The Art of State Management in React.

Published on March 26, 2020

For the past few years, I can brag (or curse) that I have used in production all the suggested state management solutions suggested by the React community: Flux, Redux, plain state management through props drilling, the Context API and so on.

Creating a scalable and performant state management architecture, especially for applications with humongous stores can get quite tricky and in this tutorial, I will guide you step by step, through the journey of using React Context along with hooks effectively. For the purpose of this tutorial, we are going to create a naive Todo application that can be found in CodeSandbox and GitHub.

Before We Begin.

Since we want to ensure that our application is as performant as possible and scalable as possible we need to enforce a few key points:

Avoid black magic: We shall keep controlling how our state changes without side-effects.
Keep everything inside the Component’s lifecycle: Components are responsible for consuming and updating the state within their lifecycle.
Avoid rerendering: Components are rendering while their properties change, to prevent performance bottlenecks components should only change upon changing the slice of the state they are consuming.
Avoid boilerplate: Code reusability is also essential, we shall be able to create new components and wire everything up with ease.

Selectors.

Selectors are pure functions that can compute derived data. This concept is heavily inspired by Reselect, a library commonly used along with Redux. Selectors can get chained and manipulate or retrieve parts of the state.

In a really simple example where our state stores a list of todo tasks we can use selectors to apply changes on the state.

selectors-demo.js

const state = ['todo1', 'todo2'];

const getTodos = todos => todos;
const getFirstTodo = todos => todos[0];
const addTodo = todo => todos => [...todos, todo];

getFirstTodo(getTodos(state)); // => 'todo1'
addTodo('todo3')(getTodos(state)); // => ["todo1", "todo2", "todo3"]

Since passing the entire state across each step of the chain can get unreadable we can rewrite the example above using a wrapper function to compose our selectors.

compose.js

const noop = _ => _;

const composeSelectors = (...fns) => (state = {}) =>
  fns.reduce((prev, curr = noop) => {
    return curr(prev);
  }, state);

composeSelectors(getTodos, getFirstTodo)(state); // => 'todo1'

composeSelectors(getTodos, addTodo('todo3'))(state); // => ["todo1", "todo2", "todo3"]

More information and utility functions that they can be used with selectors can be found in libraries like Ramda, lodash/fp, and Reselect.

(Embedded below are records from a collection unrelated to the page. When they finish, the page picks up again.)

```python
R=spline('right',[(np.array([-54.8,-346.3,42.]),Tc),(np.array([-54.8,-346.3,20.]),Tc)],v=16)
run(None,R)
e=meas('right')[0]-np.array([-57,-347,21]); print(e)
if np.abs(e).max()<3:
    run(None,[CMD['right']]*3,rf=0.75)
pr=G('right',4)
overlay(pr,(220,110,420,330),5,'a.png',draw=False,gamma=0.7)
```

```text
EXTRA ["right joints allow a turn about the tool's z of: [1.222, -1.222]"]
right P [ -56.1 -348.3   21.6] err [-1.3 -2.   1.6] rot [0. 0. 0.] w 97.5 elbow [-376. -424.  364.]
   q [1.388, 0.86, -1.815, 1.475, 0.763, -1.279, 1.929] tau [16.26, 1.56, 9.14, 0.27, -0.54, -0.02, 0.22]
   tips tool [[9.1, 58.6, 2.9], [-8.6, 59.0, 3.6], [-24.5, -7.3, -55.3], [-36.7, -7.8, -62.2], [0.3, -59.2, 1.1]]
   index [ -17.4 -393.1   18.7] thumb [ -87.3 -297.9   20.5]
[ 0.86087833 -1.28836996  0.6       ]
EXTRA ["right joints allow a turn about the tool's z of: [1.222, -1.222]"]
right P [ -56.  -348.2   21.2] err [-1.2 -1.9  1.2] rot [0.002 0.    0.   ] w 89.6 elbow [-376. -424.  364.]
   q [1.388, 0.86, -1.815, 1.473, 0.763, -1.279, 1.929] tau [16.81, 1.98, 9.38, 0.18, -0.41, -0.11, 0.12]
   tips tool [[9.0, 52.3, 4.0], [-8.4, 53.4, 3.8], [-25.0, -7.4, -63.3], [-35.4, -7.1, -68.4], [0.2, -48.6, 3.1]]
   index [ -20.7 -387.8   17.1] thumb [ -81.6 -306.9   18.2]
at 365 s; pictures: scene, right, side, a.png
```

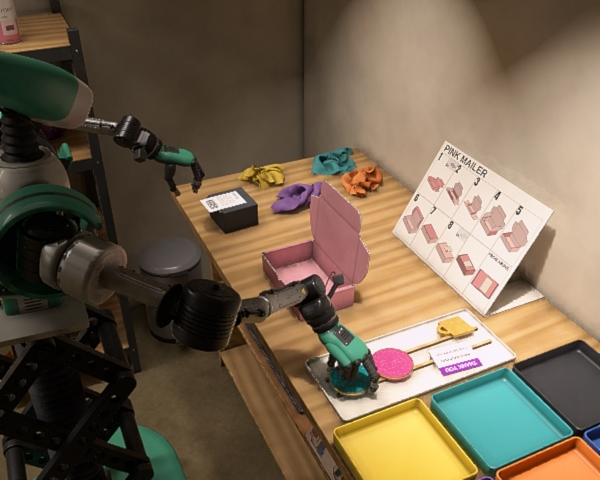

It is also obvious that we can unit test each selector with ease and confidence and we call also compose new selectors with reusable tiny functional pieces of code without coupling our business logic with the shape of our state.

Selectors and React Hooks.

Selectors are commonly used with React hooks, either as performance enhancers or as part of a framework, for instance, the `react-redux` package has a hook called `useSelector` which can be used in order to retrieve slices of the delivered state of the app.

It’s important to highlight that since Hooks can affect the component’s rendering lifecycle we need to apply some kind of caching, also known as memoization. React has some builtin hooks in place like `useMemo` and `useCallback` which can help us reduce the cost changing the shape of our state. In other words, we are going to create a caching mechanism that will force the component to rerender only when the slice of the state is consuming changes.

Context Selectors.

We briefly discussed how selectors are used with Redux, but what about using selectors along with the Context API? There is an RFC in place which implements the same idea with the Context API and there is also an NPM package called `use-context-selector` which we are going to use. The great deal about these solutions is that they are not using any external libraries, thus both of them are extremely lightweight and eventually they will not dramatically affect our bundle size.

The Provider

To get started we need to install the `use-context-selector` by running:

npm install use-context-selector
# or
yarn add use-context-selector

Now we need to shape our Provider. Since we are building a Todo application we will also create add a few items into the inventory.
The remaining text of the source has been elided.